The evening light played amazingly on the sandstone, with the snow capped Atlas looming behind. We buzzed through town to get the lay of the land, then circled back and met, or rather, veered off the road to avoid running into, Abdul. Swathed in traditional nomadic dress- long blue robe and cheche wrapped around his head-he greeted us in English, directed us to a decent hotel and showed us the view of the Kasbah from the terrace. He spoke English well, interspersing his phrases with a deep, James Earl Jones laugh. He joined us for tea, prepared and presented in the Berber fashion. The first glass is poured back into the pot to aid the brewing process, then all 3 glasses are poured from a height of a foot or two to aerate the tea and create a foamy head.
“Berber Whiskey!” “Bismallah!”
We had met, indeed run right into the arms of our first hustler. If guidebooks are to be trusted (and I implore you not to place unwavering faith in these useful tomes) this would be the first of many annoying confidence games to be played out here in the south.

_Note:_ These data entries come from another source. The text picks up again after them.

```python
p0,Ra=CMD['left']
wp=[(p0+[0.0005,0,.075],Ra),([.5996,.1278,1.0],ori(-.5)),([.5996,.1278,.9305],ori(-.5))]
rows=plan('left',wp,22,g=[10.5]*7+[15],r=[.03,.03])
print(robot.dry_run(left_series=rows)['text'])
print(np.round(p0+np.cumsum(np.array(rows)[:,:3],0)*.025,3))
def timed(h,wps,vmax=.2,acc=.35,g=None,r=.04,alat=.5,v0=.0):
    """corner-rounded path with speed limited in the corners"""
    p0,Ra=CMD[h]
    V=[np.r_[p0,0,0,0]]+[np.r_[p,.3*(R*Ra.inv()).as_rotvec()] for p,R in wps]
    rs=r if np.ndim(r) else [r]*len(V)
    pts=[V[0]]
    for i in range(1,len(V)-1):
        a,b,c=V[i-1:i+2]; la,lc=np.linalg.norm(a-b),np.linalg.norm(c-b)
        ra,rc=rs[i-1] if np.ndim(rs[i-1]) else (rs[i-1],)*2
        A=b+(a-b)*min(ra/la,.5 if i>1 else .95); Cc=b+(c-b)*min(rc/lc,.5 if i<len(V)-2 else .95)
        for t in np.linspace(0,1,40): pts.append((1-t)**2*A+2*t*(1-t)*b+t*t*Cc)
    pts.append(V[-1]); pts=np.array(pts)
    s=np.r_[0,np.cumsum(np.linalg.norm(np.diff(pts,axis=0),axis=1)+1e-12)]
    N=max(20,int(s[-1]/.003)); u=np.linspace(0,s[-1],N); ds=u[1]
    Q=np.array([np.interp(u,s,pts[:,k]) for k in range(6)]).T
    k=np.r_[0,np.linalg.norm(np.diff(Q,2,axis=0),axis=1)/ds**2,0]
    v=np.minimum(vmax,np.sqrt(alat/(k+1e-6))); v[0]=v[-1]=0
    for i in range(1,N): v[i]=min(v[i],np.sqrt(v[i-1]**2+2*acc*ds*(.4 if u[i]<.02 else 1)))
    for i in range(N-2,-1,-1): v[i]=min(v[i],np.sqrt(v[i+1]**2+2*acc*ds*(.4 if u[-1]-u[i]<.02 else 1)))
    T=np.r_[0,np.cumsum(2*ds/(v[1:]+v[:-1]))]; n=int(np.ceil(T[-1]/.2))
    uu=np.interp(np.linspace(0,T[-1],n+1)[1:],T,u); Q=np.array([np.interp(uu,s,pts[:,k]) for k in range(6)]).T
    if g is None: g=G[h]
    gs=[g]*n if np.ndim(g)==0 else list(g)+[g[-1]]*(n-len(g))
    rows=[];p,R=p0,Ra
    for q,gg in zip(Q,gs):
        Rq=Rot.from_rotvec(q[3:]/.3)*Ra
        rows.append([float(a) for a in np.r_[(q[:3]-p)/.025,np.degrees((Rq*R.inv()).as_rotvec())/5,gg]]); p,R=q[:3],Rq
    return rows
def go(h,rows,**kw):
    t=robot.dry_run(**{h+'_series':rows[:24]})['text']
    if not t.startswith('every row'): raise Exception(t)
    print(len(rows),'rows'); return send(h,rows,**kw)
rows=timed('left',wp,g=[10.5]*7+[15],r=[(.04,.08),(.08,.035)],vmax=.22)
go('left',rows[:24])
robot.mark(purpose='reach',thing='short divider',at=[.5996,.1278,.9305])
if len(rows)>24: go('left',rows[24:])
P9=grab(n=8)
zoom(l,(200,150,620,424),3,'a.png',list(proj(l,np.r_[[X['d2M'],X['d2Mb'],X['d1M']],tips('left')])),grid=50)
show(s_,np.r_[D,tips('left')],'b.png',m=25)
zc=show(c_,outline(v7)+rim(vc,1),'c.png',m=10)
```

In reality, it was not so bad. Thought the game was clearly afoot, Abdul had a likeable, gentle manner. Through our meal he drifted to our table to check in on us and chat. He was, he claimed, a nomad. Based in the desert outpost of M’Hamid he spends much of the year caravanning his camels across the Sahara, trading for carpets, silver and other goods. He comes to Ait Benhaddou to see family a few times a year.

So he said. The story seemed too good to be true, but it was sugary sweet and we were in his country, so we accepted it.

That night we had a protracted battle with the lock on the door of our room. It locked us in, a wicket we were only able to unstuck ourselves from by taking apart the doorknob, pulling sideways on the door, and prying the jamb with a Leatherman. We jury rigged the catch with a Band-Aid, had a celebratory beer and went to bed.